Para isso, precisamos entender por que essa cobertura vem caindo. Estamos participando de um projeto, junto ao Ministério da Saúde, estudando essas causas. São várias, e vem desde lá dos municípios, de quem aplica a vacina. Entre as questões estruturais, há problemas de logística, de armazenamento. Mas também há questões como a necessidade de adequação dos horários de vacinação das crianças para os horários de disponibilidade da família. E tem questões culturais, de informação. Veja, no passado, todos tínhamos algum contato com pessoas com problemas físicos devido à poliomielite. Hoje não temos. A vacina funcionou tão bem para a pólio, o sarampo, que as pessoas não falam mais dessas doenças, e isso de certa forma contribui para elas pensarem que não se precisa mais de vacina para isso. Há também a questão das fake news. São vários fatores que não podem ser desprezados.

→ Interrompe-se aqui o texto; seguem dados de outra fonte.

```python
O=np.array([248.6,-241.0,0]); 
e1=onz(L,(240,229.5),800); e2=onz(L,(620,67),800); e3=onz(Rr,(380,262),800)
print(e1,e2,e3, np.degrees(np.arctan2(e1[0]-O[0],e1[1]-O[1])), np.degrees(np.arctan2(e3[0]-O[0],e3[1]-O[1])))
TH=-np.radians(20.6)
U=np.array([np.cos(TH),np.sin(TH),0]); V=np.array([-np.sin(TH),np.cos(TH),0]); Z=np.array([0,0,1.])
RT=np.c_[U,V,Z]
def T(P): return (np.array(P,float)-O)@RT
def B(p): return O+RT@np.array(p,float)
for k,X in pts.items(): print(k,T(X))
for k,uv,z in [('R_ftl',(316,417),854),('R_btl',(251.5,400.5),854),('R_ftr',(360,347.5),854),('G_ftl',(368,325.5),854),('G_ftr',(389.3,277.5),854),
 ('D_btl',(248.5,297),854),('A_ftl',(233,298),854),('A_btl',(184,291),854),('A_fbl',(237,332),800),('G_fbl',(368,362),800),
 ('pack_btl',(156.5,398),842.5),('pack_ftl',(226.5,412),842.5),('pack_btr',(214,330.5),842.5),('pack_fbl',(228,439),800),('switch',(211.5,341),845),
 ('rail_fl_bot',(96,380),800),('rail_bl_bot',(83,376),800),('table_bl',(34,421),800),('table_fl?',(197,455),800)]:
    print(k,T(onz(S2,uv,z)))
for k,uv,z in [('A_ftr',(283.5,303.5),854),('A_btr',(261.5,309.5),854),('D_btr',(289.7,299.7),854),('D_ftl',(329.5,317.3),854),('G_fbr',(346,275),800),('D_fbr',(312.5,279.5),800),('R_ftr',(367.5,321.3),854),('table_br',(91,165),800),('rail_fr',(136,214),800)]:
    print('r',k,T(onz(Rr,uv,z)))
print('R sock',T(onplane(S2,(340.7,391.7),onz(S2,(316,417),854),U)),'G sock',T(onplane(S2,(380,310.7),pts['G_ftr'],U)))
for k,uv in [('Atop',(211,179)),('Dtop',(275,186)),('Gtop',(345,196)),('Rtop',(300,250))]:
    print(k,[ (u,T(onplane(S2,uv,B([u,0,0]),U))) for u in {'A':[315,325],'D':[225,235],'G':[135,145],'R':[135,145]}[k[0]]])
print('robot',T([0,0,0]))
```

Em qual estágio está o projeto de construção do novo Complexo Industrial de Biotecnologia em Saúde (Cibs), com investimento de R$ 5 bilhões, e o que ele representará em termos de aumento de produção?

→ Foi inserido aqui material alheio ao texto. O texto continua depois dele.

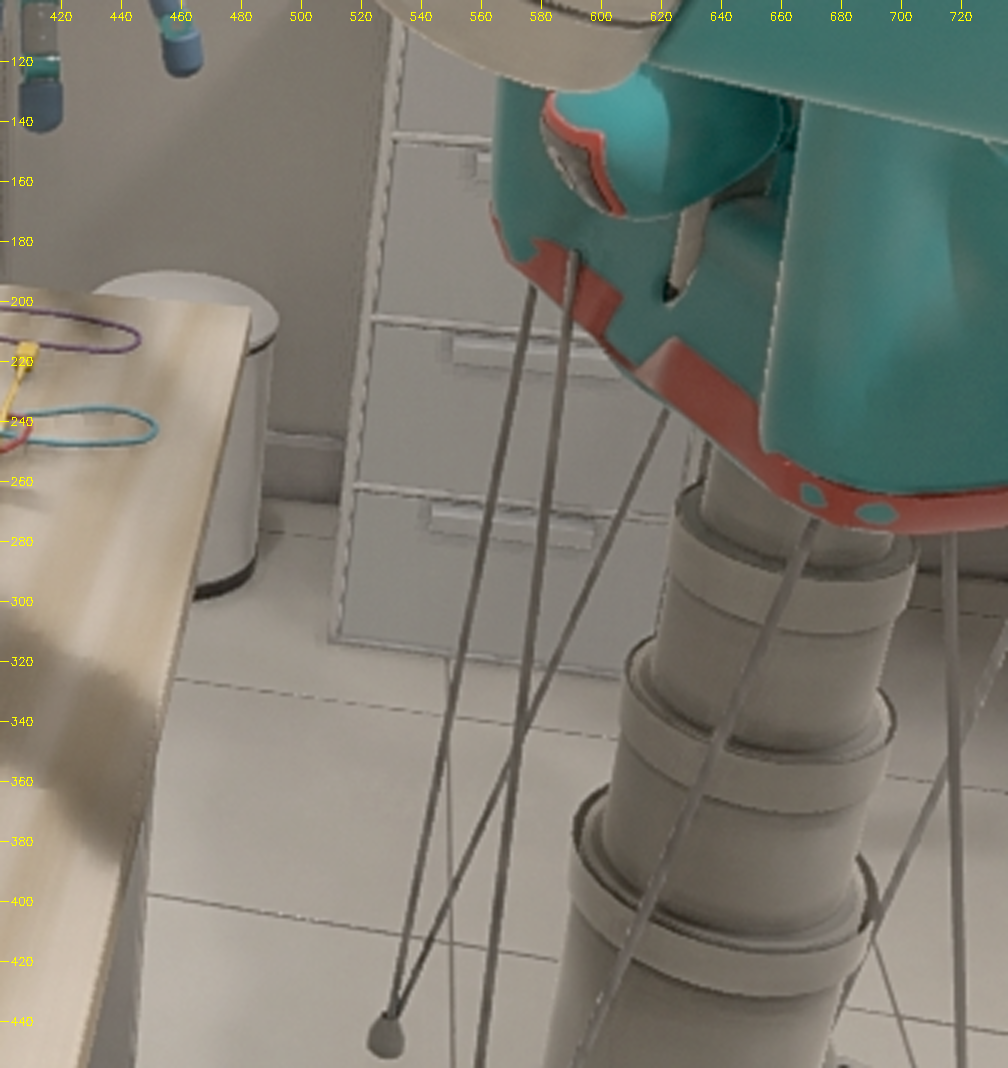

A demanda pela construção do Cibs foi gerada por conta de que nossa planta atual está ficando antiga, demandando mais manutenção para manter os padrões de qualidade necessários para a produção, o que torna o processo mais caro. Além de estarmos saturando nossa capacidade de processamento final, tanto para liofilizados quanto para líquidos e outros biofármacos. A primeira parte do complexo, à qual estamos dedicados hoje, tratará especificamente de atividades de processamento final. Não haverá produção de IFA. Mas temos uma área ampla, com diversos espaços bloqueados para futuras ampliações.

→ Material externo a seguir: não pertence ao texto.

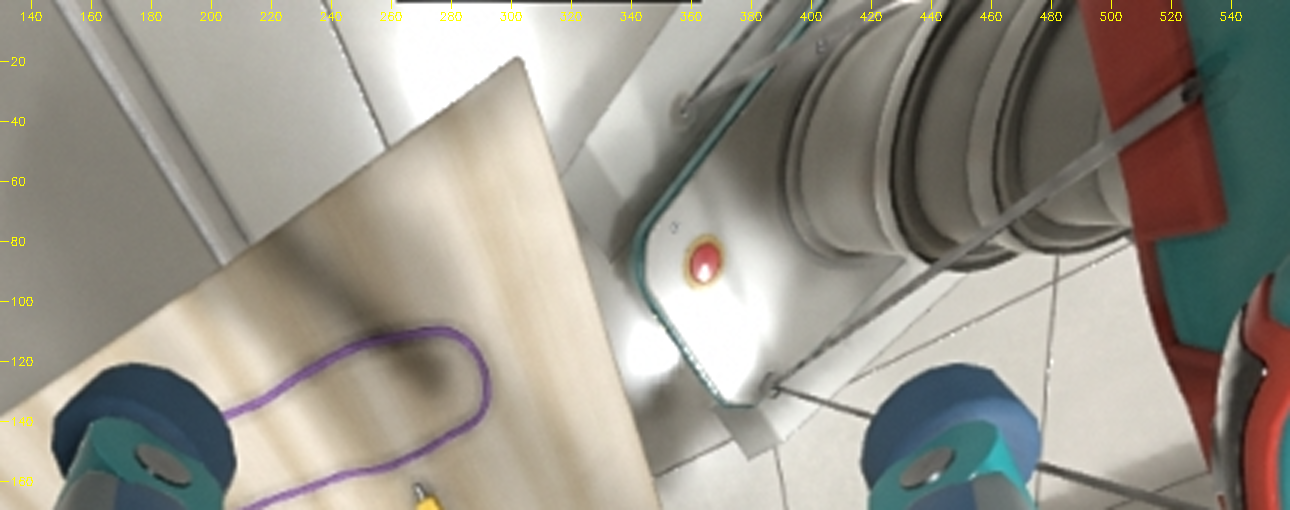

Como é um empreendimento grande e sempre tivemos dificuldade em tocar obras, resolvemos buscar um modelo novo dentro da gestão pública, que é o de construção sob medida, ou built to suit, em que elegemos um investidor que vai financiar, contratar e realizar a obra. Com isso, também eliminamos outra dificuldade comum no setor público, para garantir um fluxo financeiro contínuo que impeça que paralisemos no meio do caminho. Nosso pagamento se dá depois, na forma de aluguel, que pagaremos em 15 anos, a contar do início de operação da fábrica, e no final desse período o patrimônio se reverte para a Bio-Manguinhos novamente. Levamos um bom tempo discutindo com órgãos de controle para que a licitação saísse da melhor forma possível, e o ganhador foi o grupo de investimentos GRT Partners, que já selecionou uma empresa internacional responsável pela construção. A FGV Projetos nos apoiou em toda a modelagem econômica, e atuando na avaliação dos parceiros. Agora estamos na fase de fechamento de contrato, que é delicada, envolve o BNDES, que também tem seu tempo para a aprovação de crédito. Mas tão logo a operação financeira esteja finalizada, assinamos contrato e começamos a obra. Nossa expectativa é de, iniciada a construção, em menos de quatro anos já tenhamos os primeiros prédios entregues para certificação.

Os aspectos técnicos da planta são definidos por nós. Contemplamos tecnologias mais modernas para garantir os padrões necessários de manutenção, o que nos proporcionará um custo operacional menor do que o atual. Com o Cibs, quadruplicaremos a capacidade de produção que temos hoje – podendo ser até mais, dependendo do mix a ser produzido –, inclusive em apresentações diferentes das de hoje. Por exemplo, frascos com menos doses – hoje só produzimos com 10 doses – que é uma demanda do Ministério, que reclama de perda de vacina no campo. Além de permitir a fabricação de mais produtos. Quanto mais conseguirmos produzir, menos o Ministério terá de importar o que hoje não temos no país.

 


As opiniões expressas neste artigo são de responsabilidade exclusiva do autor, não refletindo necessariamente a opinião institucional da FGV.